In 1998, Provident Companies, Inc. and Revere entered into a General Services Agreement. Under the General Services Agreement, Provident, and then UnumProvident, assumed full responsibility for handling Revere’s claims.

Prior to the merger and the General Services Agreement becoming effective, Provident controlled the Paul Revere claims processing process. Transition teams have been formed. They wrote “Best Practices” that the combined entities had to follow and adhere to. In 1996 Provident trained Revere investigators in these “Best Practices.”

Including a claim objectification process initiated by Provident. Then the “round table” process to deny the claims began at Paul Revere even before the merger was completed.

Unum’s Bad Faith Saga continues

This is just one chapter in the continuing saga of Unumprovident, Unum, and Paul Revere. The evidence strongly establishes a corporate scheme to increase profits without considering the rights of the insured disabled – the doctors, lawyers and others who purchased their own Occupational disability insurance.
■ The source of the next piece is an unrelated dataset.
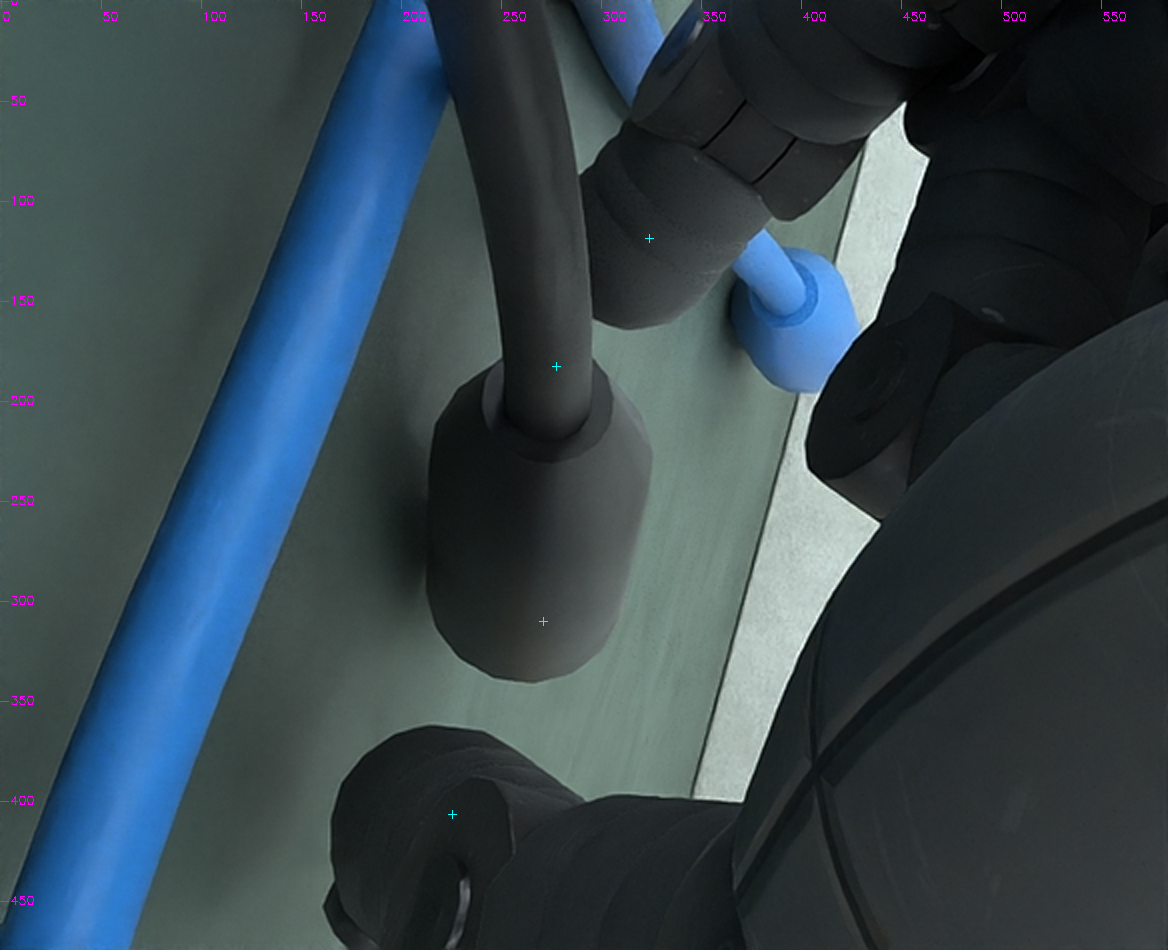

In addition, the evidence establishes Unumprovident, Unum, and Paul Revere. profited greatly from their misconduct. The results of these companies’ bad faith Disability Insurance practices have devastated many, many insureds. Instead of buying “peace of mind” – – countless numbers of doctors, lawyers, and professionals faced economic ruin.

If these companies have denied your Occupational Therapist disability claim, you are advised to seek legal representation. A good Disability Claims Attorney can make all the difference in giving you and your family “peace of mind.”